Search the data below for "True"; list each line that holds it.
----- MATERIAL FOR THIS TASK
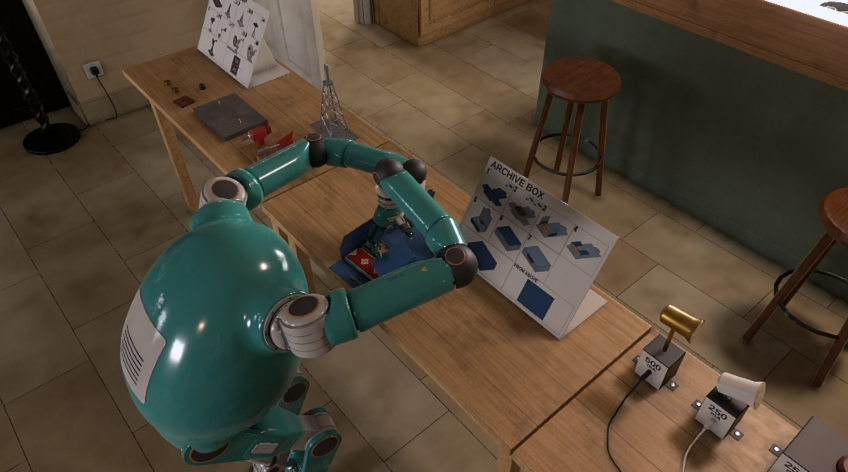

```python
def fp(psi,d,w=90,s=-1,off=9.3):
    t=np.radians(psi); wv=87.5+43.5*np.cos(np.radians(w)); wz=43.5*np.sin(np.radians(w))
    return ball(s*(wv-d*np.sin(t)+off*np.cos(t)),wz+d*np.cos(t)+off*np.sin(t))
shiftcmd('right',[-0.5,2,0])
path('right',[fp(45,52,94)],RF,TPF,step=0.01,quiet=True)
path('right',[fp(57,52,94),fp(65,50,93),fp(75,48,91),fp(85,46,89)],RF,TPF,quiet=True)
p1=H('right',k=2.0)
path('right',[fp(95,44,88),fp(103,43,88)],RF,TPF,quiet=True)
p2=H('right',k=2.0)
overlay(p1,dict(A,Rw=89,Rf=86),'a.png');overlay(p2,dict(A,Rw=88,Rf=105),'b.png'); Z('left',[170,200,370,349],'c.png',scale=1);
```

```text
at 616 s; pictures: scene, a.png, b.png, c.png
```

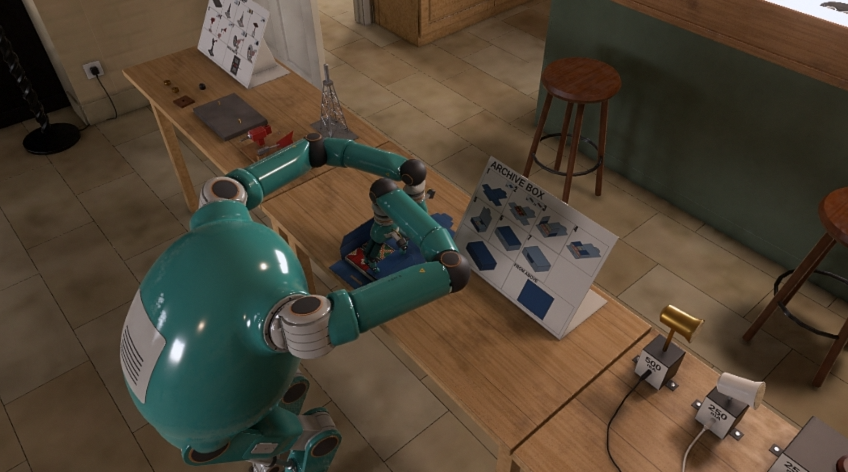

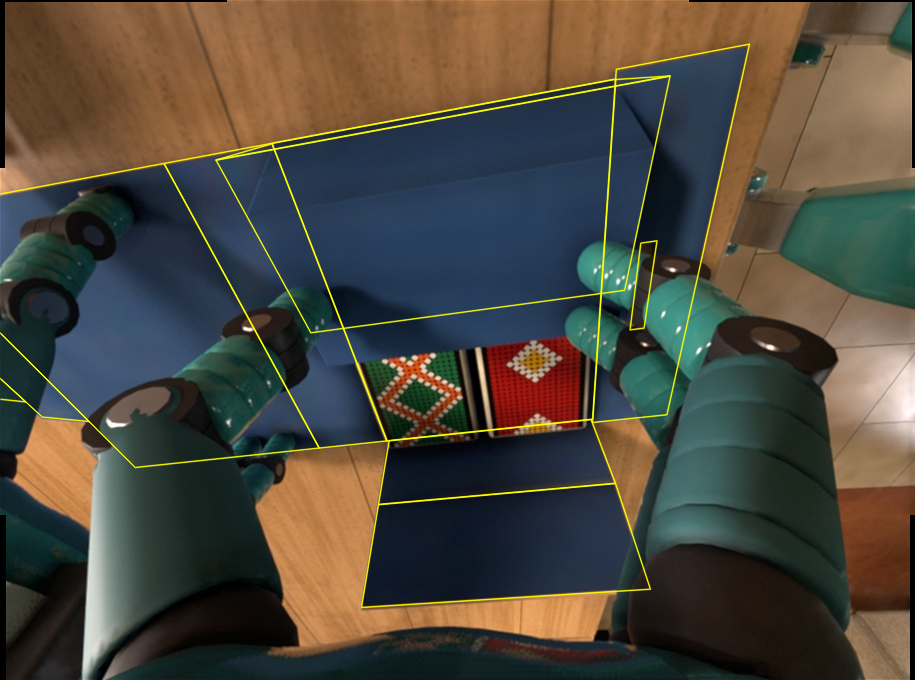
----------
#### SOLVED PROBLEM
path('right',[fp(45,52,94)],RF,TPF,step=0.01,quiet=True)
path('right',[fp(57,52,94),fp(65,50,93),fp(75,48,91),fp(85,46,89)],RF,TPF,quiet=True)
path('right',[fp(95,44,88),fp(103,43,88)],RF,TPF,quiet=True)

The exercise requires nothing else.